藤井聡太時代に待った! 道産子A級棋士・広瀬章人八段に迫る㊥
打倒・天才を目指す一流棋士の一日の過ごし方
将棋界は現在、一人の大天才を中心に回っている。藤井聡太七冠、20歳。しかし、そこに勇敢に立ち向かう北海道出身の棋士がいる。広瀬章人八段、36歳。昨年度は竜王戦で挑戦者となり、これまで7番勝負では4勝1敗が最低成績だった絶対王者に初めて2つ黒星をつけた。名人への挑戦権を争う順位戦では、最上位の10人しか戦えないA級に10期連続で在籍する。打倒・藤井の1番手集団にいる実力者に、今後の目標や対局までの過ごし方、2歳の子どもと過ごすプライベートまで、余すところなく話を聞いた。全3回連載の2回目は、一流棋士のタイムスケジュールに迫った。
家庭を持ちながら将棋と向き合う
月に数回の対局日。持ち時間が長い棋戦では、午前中から深夜まで、もしくは2日がかりで熱戦を繰り広げることもある。広瀬八段は勝負の一日を、どのように過ごすのか。

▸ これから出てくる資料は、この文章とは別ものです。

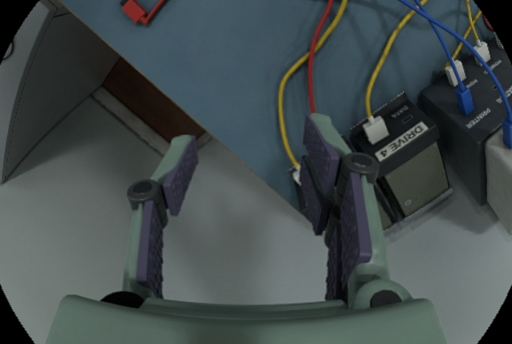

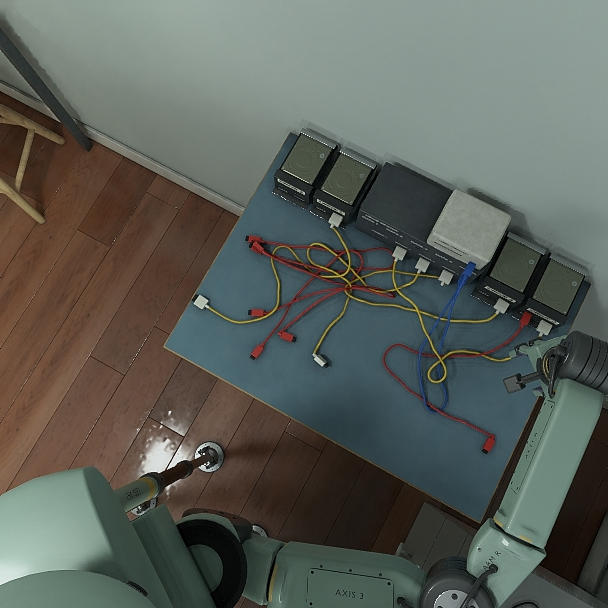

「持ち時間によっても変わるんですけど、午前10時開始のときは、7時に起きます。子どもが起きていないときは、先に自分の支度を整えて、ご飯を先に食べます。妻が8時すぎに子どもを保育園に送りに行くので、それまでは自分が子どもを見たりしています。朝ご飯はだいたい、パンと目玉焼きと野菜です。妻と子どもが家を出た後に自分も電車で対局に向かいます。9時ぐらいには将棋連盟の近くの喫茶店にいるようにしていますね。そこでは新聞を持っていって読みます。流し読み程度ですけど。ニュースを眺めながら、ぼんやり将棋のことを考えている感じです。だいたい9時45分までには将棋連盟に着いています。若手の頃は結構ギリギリについていたんですけどね。自分も18歳で棋士になったときは考えていなかったですけど、だんだんいろんなことを経験して、15分から20分前には着くようになりました」
対局後の食事会はクールダウンの場
対局には勝敗がある。長時間に及ぶ頭脳戦の末、敗れたときの悔しさは想像もつかない。しかし意外にも、感想戦終了後は対局者同士で食事に行くこともあるという。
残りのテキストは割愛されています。